Когда мать спрашивает про Ди, я прихожу в некоторое замешательство. Правда в том, что Ди потрясло случившееся между Хью и мной. В конце прошлого лета был недолгий период, когда она говорила, что бросит колледж или возьмет академку на семестр. Думаю, ей прежде всего хотелось быть рядом с нами, как-то защитить нас, словно она несла какую-то ответственность за все произошедшее. Нам приходилось усаживать ее и заставлять выслушивать, что с нами все в порядке, даже лучше, что наши проблемы не имеют никакого отношения к ней – только к нам самим. В конце концов она вернулась в Вандербильт более серьезной и повзрослевшей. Несмотря на это, еще до моего отъезда она позвонила сказать, что сочиняет новую песенку ко дню рождения Хью – «Если бы диваны могли говорить».
Матери же я сообщаю, что Ди решила переключиться: сменить специальность и вместо английского ходить на подготовительное медицинское отделение, что якобы она решила стать психиатром, как Хью. Матери захотелось узнать, связано ли решение Ди с тем, что она сделала со своими пальцами. «Нет, – сказала я. – Думаю, это больше связано с тем, что сделала я». Я смеюсь, но отчасти это правда.

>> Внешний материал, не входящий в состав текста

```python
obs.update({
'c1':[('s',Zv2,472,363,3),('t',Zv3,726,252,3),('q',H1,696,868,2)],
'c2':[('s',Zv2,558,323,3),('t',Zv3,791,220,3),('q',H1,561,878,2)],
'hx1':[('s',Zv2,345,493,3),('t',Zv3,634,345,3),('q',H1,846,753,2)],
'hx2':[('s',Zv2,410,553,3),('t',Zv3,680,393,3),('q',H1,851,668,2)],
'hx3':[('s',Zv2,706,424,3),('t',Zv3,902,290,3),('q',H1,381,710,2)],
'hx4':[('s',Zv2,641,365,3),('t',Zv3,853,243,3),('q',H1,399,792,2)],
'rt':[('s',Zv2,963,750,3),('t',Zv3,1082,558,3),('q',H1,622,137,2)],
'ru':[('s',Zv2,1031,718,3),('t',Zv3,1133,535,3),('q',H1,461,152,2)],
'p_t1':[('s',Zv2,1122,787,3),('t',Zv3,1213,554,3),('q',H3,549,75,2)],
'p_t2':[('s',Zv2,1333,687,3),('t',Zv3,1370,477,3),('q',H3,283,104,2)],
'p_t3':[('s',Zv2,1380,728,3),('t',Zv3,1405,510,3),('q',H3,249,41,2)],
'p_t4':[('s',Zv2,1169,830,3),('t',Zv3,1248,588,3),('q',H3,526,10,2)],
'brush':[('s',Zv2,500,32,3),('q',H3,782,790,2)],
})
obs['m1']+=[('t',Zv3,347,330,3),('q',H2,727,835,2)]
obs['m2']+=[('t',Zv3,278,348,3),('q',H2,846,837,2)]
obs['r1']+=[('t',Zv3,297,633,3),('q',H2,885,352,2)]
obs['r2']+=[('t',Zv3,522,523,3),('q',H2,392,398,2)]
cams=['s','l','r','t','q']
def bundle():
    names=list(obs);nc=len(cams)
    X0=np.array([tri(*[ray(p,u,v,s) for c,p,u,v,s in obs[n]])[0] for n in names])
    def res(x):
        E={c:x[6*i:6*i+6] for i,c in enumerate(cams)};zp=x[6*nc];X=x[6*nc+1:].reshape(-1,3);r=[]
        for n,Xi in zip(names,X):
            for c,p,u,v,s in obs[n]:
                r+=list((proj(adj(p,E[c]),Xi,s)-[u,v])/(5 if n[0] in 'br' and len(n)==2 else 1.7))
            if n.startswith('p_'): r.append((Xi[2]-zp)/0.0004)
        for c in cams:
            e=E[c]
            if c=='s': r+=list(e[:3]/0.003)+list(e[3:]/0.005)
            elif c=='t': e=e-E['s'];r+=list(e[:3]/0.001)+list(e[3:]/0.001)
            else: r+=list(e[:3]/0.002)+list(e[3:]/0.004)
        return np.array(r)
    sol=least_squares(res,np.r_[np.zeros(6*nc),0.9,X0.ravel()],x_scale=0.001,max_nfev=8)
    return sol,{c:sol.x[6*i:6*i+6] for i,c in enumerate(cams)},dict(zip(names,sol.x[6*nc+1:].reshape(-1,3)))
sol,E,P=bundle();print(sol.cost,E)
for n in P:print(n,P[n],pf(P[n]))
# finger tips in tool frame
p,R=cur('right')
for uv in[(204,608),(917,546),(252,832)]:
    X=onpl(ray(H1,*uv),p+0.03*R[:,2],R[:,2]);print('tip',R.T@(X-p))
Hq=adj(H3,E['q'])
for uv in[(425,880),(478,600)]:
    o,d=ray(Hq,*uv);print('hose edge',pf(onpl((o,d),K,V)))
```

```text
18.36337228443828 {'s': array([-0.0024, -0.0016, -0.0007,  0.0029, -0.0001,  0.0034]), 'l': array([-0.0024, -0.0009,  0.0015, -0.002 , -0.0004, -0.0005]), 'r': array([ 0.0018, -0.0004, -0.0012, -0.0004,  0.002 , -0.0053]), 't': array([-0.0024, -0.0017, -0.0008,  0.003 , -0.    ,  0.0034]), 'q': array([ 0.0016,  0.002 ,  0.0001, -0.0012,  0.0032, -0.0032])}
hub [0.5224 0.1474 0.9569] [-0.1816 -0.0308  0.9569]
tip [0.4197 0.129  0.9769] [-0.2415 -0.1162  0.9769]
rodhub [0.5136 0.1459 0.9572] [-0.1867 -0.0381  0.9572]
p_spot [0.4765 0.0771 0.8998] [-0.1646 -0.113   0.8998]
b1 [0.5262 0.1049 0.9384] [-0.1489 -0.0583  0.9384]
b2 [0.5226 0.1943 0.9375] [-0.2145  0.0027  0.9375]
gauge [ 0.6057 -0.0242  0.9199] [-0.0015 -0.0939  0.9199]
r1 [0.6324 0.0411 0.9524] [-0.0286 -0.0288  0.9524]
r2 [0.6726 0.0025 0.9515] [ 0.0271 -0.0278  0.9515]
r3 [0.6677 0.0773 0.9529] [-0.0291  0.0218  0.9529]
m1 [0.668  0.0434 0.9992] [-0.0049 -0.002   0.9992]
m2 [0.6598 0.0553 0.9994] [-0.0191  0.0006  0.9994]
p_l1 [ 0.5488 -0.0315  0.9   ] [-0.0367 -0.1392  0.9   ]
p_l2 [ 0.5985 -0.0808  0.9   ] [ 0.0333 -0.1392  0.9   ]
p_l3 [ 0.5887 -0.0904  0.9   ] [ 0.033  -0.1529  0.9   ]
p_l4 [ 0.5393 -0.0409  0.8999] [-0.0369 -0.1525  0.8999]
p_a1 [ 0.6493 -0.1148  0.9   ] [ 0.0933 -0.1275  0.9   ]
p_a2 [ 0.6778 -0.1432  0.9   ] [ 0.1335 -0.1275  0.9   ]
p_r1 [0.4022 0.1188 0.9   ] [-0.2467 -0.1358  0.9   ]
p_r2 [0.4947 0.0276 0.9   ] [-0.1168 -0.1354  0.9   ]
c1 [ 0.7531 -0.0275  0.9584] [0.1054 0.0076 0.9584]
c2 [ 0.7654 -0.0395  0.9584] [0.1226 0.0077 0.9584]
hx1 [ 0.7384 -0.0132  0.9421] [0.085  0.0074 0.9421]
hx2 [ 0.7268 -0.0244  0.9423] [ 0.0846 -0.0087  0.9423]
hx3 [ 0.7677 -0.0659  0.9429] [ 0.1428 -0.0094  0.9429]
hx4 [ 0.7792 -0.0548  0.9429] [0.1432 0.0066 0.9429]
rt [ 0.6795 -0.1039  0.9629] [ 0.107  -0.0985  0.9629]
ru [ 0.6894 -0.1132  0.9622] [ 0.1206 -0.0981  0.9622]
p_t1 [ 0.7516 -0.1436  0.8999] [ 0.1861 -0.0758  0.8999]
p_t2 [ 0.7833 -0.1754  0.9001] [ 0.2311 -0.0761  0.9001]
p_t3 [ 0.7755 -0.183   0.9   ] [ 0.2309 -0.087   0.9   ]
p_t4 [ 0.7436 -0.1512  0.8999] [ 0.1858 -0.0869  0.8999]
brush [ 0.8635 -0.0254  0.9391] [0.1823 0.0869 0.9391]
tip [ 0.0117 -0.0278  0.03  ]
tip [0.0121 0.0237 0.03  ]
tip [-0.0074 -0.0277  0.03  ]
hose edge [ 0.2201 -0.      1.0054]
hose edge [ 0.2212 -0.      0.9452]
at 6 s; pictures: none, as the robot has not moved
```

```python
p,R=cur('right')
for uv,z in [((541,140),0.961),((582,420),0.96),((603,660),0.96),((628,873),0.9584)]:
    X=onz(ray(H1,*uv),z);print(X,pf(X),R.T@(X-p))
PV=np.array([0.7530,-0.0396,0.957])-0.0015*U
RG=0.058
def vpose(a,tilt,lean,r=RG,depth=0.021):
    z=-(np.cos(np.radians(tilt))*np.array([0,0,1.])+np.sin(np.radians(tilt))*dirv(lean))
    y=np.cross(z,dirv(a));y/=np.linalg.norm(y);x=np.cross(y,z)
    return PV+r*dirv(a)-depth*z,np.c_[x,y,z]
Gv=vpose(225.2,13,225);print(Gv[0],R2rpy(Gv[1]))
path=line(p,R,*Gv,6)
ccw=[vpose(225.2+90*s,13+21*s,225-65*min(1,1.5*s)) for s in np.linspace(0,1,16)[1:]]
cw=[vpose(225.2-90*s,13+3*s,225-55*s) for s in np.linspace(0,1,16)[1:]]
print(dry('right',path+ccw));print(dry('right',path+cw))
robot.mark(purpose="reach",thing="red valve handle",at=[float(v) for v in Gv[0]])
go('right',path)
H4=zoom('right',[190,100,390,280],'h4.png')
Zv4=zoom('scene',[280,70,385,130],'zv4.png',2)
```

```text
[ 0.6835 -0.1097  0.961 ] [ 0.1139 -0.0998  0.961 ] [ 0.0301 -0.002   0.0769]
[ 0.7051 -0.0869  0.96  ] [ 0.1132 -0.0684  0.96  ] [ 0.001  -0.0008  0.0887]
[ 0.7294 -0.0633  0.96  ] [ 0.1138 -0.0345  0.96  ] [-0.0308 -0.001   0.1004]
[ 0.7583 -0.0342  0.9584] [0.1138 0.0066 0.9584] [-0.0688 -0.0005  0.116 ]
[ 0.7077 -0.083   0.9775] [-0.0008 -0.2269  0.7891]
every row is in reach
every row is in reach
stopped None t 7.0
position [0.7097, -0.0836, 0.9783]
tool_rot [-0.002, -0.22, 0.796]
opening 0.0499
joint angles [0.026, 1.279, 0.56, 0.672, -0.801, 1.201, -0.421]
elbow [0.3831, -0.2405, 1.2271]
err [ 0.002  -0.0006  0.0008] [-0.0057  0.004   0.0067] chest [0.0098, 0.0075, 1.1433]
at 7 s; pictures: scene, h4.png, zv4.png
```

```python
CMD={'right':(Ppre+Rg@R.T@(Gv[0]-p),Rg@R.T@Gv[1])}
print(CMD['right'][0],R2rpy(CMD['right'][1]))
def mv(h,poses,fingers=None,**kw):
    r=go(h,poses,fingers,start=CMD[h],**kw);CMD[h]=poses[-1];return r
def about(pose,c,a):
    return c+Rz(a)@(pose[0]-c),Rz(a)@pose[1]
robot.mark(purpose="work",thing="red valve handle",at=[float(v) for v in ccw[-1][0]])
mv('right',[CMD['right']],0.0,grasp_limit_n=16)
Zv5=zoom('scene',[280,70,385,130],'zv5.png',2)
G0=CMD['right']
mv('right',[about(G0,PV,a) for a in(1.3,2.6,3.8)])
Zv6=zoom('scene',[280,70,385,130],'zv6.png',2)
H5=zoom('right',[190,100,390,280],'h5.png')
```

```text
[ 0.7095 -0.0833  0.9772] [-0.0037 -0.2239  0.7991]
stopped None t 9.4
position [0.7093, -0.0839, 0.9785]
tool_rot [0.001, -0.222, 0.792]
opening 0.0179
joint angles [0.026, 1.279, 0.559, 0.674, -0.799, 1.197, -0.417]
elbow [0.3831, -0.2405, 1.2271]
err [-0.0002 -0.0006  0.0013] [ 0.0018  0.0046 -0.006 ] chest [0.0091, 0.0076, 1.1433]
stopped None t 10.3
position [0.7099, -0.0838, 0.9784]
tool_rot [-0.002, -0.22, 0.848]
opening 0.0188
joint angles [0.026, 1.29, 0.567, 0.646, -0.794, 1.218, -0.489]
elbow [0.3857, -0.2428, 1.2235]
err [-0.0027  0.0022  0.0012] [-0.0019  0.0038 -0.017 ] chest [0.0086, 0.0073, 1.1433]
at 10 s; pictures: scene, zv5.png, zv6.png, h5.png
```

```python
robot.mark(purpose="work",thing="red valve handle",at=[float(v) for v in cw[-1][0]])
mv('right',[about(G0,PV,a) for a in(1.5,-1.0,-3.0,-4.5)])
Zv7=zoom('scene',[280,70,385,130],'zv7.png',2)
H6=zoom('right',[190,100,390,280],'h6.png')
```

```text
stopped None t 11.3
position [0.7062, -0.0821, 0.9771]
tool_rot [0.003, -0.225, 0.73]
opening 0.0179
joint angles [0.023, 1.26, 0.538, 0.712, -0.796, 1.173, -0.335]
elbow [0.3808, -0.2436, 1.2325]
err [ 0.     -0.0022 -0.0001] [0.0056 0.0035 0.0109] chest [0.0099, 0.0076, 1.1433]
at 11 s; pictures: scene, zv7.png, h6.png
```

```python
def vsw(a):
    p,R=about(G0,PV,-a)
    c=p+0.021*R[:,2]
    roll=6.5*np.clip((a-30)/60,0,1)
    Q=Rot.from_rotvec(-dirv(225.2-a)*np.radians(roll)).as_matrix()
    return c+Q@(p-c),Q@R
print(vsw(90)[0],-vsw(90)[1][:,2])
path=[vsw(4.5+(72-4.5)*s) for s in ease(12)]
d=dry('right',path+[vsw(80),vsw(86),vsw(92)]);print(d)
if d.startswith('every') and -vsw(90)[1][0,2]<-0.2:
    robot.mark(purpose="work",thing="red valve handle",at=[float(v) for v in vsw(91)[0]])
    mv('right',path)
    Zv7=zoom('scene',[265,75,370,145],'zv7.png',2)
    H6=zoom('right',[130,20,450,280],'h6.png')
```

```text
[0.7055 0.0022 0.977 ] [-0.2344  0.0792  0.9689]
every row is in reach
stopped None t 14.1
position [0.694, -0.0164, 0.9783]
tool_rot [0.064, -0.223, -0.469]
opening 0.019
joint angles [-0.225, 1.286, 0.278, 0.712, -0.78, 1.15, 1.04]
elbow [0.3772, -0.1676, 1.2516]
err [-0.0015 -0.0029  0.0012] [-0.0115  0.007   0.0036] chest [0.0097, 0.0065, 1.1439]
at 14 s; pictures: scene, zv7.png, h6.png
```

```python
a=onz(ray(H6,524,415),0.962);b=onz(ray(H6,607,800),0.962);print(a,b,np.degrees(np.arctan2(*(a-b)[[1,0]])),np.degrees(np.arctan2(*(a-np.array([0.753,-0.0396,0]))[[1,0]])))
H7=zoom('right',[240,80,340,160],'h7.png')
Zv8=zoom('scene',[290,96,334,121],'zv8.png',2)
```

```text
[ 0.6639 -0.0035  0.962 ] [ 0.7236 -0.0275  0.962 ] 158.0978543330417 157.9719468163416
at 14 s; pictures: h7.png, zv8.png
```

Так мы провели за разговорами целый день пока небо не потемнело и зубчатые тени пальметто не легли на окна.
Когда все уже собрались уходить, Кэт оттащила меня в укромное местечко за ванной Девы Марии Там она протянула мне холщовый изжелта-коричневый мешок, который я моментально узнала. Это был тот самый мешок, который Уит брал с собой когда объезжал птичьи базары.
«Отец Доминик принес его в лавку пару недель назад, – выпалила Кэт. – Просил передать тебе».
Я открыла его, только когда мать уже заснула и я оказалась одна в своей комнате.
Я вынула все, что лежало в мешке, и разложила на постели.
Четыре побуревших, высохших яблочных шкурки, вложенные в полиэтиленовый мешочек. Пообтрепавшаяся коробка «Русалочьих слезок». Перья белой цапли. Черепаший череп. Отцовская трубка. Тут все, что я оставила на крабовой ловушке в шалаше Уита. Весь прошлый год недели не проходило, чтобы я не думала вернуться и забрать их. На дне мешка я нашла письмо от Уита.